If I was a superhero I’d have this emblazoned on my chest. Is that sad? Oh damn it…

Don’t get me wrong, there are worse things to have. A mild autoimmune disease where you can’t eat wheat, barley and rye is definitely not the worst thing in the world. But its one of those conditions that has one of the worst adverse effects – it’s so God damn annoying. You can’t take a pill and expect it to go away. Its wired into your system. Like whether you can roll your tongue or not. That shit’s in your genes. You can’t forget about it, because you inevitably need to eat a minimum of three times a day. And you can’t just be a bit naughty and indulge yourself for a little while… No, your intestines don’t allow for that.

So, I got thinking about all the crazy ass symptoms – medical and otherwise that make me so certain I have Coeliac disease. I’m not talking about a positive antigen test, I’m talking about the everyday things that I myself notice. Check it out, and see if you share anything similar or whether I’m just in fact crazy…
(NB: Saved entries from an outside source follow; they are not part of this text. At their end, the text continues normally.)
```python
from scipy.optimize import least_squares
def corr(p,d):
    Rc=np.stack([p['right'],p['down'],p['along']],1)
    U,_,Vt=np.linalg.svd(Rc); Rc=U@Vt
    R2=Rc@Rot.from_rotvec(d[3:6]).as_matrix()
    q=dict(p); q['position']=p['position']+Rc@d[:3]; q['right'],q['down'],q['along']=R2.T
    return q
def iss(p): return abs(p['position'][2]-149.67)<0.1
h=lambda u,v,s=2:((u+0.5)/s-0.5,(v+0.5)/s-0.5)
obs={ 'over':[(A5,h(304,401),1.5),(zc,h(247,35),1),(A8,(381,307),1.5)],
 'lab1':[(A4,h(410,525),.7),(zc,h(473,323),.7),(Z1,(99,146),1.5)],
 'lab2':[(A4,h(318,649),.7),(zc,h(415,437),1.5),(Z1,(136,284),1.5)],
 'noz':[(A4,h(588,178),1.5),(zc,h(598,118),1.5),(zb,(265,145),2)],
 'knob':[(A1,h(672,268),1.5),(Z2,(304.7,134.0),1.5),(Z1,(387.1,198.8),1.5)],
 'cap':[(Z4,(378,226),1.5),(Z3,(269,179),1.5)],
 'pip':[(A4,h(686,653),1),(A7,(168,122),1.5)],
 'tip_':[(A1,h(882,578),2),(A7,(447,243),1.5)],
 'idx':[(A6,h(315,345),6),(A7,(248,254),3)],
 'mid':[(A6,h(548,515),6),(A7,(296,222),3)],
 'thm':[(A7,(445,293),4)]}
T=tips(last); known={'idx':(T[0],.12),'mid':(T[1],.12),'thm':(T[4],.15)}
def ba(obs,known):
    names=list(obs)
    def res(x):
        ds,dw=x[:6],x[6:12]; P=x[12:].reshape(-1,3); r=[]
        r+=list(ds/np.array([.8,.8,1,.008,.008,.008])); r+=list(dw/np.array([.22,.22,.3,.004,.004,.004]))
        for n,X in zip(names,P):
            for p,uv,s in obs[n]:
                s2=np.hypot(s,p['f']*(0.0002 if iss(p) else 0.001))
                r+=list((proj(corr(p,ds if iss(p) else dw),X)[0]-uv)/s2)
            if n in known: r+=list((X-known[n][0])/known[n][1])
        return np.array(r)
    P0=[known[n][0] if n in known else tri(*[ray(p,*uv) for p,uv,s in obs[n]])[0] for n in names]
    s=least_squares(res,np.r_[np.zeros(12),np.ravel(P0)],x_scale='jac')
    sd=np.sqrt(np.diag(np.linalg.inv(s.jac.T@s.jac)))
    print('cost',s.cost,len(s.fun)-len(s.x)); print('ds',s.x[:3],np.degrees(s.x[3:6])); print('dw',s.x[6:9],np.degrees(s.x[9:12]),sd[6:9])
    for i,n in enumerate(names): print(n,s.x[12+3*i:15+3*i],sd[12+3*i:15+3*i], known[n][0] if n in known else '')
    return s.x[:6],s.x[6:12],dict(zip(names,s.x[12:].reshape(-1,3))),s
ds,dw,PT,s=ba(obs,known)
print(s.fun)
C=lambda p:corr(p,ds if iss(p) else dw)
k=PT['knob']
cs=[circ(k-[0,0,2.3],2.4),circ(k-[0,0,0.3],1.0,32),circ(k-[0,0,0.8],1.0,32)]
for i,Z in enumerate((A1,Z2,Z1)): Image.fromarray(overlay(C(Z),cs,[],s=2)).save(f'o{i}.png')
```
5) Nightmares about food. 

I’m not messing. I wish I was. I have had actual full on nightmares where I have casually eaten a piece of garlic bread. Afterwards the whole things turned into the final scene of Braveheart  with lots of screams of “Nooooooooo!”, manly tears and the odd bad Scottish accent. It ain’t pretty. The average person is having nightmares about zombies. I’m having traumatic recurring dreams about lasagne.

In the dream I have less hair than Mel Gibson. And bizarrely I don’t look as good in a kilt…

4) Dreams about food. 

Oh it cuts both ways my friend. When I’m not having doughy gremlin type REM sleep, I’m having fantasies about pork pies, pizza and pistachio covered Baklava. I can’t tell you how many times I’ve woken up, dribble all over my pillow, sweat glistening my brow, my heart pounding in my chest… all because my boyfriend picked up the phone and ordered a Domino’s. Yes, when others have sex dreams… I have food dreams.

3) Nervous twitching when someone is  handing out food.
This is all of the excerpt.